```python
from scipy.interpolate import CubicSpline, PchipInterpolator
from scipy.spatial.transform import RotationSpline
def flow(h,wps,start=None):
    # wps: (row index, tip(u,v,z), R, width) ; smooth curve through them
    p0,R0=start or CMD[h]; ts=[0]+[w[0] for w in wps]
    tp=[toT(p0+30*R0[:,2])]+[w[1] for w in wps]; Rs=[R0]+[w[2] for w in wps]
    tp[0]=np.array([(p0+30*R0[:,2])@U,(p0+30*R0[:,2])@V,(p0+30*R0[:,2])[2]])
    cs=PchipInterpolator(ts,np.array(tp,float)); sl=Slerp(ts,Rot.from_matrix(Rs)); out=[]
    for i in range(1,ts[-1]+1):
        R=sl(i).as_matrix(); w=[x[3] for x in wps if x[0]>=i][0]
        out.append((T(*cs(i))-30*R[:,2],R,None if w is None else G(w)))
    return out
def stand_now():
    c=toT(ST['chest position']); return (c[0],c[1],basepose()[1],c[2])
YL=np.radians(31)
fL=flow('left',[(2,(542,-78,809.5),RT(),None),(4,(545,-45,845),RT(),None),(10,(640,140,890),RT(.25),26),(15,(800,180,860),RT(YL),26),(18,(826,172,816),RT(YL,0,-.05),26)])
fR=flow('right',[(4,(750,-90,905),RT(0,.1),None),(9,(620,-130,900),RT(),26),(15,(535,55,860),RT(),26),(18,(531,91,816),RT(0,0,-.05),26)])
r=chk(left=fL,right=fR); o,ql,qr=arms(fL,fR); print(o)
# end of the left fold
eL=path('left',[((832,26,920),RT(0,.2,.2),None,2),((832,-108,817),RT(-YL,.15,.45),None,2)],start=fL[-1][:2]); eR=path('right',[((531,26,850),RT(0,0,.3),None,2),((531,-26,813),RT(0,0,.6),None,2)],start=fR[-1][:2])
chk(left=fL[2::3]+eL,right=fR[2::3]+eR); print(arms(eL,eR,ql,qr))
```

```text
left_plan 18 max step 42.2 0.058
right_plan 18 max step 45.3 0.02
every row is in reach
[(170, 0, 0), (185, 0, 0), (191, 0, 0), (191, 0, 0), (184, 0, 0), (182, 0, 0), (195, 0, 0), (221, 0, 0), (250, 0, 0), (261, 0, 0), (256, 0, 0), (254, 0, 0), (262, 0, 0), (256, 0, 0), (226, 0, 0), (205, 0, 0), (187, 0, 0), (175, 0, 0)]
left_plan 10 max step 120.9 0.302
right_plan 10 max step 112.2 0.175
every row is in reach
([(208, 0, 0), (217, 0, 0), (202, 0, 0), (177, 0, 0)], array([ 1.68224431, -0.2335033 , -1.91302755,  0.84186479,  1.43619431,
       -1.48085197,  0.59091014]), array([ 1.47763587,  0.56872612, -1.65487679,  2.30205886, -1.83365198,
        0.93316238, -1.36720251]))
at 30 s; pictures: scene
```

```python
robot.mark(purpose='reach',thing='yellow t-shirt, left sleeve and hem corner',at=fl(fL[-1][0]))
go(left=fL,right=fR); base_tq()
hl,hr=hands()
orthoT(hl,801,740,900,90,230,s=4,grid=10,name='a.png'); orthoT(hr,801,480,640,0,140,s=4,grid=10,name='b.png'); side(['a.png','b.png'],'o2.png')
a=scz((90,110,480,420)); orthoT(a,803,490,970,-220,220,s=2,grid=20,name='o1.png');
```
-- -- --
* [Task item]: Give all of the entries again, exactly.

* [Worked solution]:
```python
from scipy.interpolate import CubicSpline, PchipInterpolator
from scipy.spatial.transform import RotationSpline
def flow(h,wps,start=None):
    # wps: (row index, tip(u,v,z), R, width) ; smooth curve through them
    p0,R0=start or CMD[h]; ts=[0]+[w[0] for w in wps]
    tp=[toT(p0+30*R0[:,2])]+[w[1] for w in wps]; Rs=[R0]+[w[2] for w in wps]
    tp[0]=np.array([(p0+30*R0[:,2])@U,(p0+30*R0[:,2])@V,(p0+30*R0[:,2])[2]])
    cs=PchipInterpolator(ts,np.array(tp,float)); sl=Slerp(ts,Rot.from_matrix(Rs)); out=[]
    for i in range(1,ts[-1]+1):
        R=sl(i).as_matrix(); w=[x[3] for x in wps if x[0]>=i][0]
        out.append((T(*cs(i))-30*R[:,2],R,None if w is None else G(w)))
    return out
def stand_now():
    c=toT(ST['chest position']); return (c[0],c[1],basepose()[1],c[2])
YL=np.radians(31)
fL=flow('left',[(2,(542,-78,809.5),RT(),None),(4,(545,-45,845),RT(),None),(10,(640,140,890),RT(.25),26),(15,(800,180,860),RT(YL),26),(18,(826,172,816),RT(YL,0,-.05),26)])
fR=flow('right',[(4,(750,-90,905),RT(0,.1),None),(9,(620,-130,900),RT(),26),(15,(535,55,860),RT(),26),(18,(531,91,816),RT(0,0,-.05),26)])
r=chk(left=fL,right=fR); o,ql,qr=arms(fL,fR); print(o)
# end of the left fold
eL=path('left',[((832,26,920),RT(0,.2,.2),None,2),((832,-108,817),RT(-YL,.15,.45),None,2)],start=fL[-1][:2]); eR=path('right',[((531,26,850),RT(0,0,.3),None,2),((531,-26,813),RT(0,0,.6),None,2)],start=fR[-1][:2])
chk(left=fL[2::3]+eL,right=fR[2::3]+eR); print(arms(eL,eR,ql,qr))
```

```text
left_plan 18 max step 42.2 0.058
right_plan 18 max step 45.3 0.02
every row is in reach
[(170, 0, 0), (185, 0, 0), (191, 0, 0), (191, 0, 0), (184, 0, 0), (182, 0, 0), (195, 0, 0), (221, 0, 0), (250, 0, 0), (261, 0, 0), (256, 0, 0), (254, 0, 0), (262, 0, 0), (256, 0, 0), (226, 0, 0), (205, 0, 0), (187, 0, 0), (175, 0, 0)]
left_plan 10 max step 120.9 0.302
right_plan 10 max step 112.2 0.175
every row is in reach
([(208, 0, 0), (217, 0, 0), (202, 0, 0), (177, 0, 0)], array([ 1.68224431, -0.2335033 , -1.91302755,  0.84186479,  1.43619431,
       -1.48085197,  0.59091014]), array([ 1.47763587,  0.56872612, -1.65487679,  2.30205886, -1.83365198,
        0.93316238, -1.36720251]))
at 30 s; pictures: scene
```

```python
robot.mark(purpose='reach',thing='yellow t-shirt, left sleeve and hem corner',at=fl(fL[-1][0]))
go(left=fL,right=fR); base_tq()
hl,hr=hands()
orthoT(hl,801,740,900,90,230,s=4,grid=10,name='a.png'); orthoT(hr,801,480,640,0,140,s=4,grid=10,name='b.png'); side(['a.png','b.png'],'o2.png')
a=scz((90,110,480,420)); orthoT(a,803,490,970,-220,220,s=2,grid=20,name='o1.png');
```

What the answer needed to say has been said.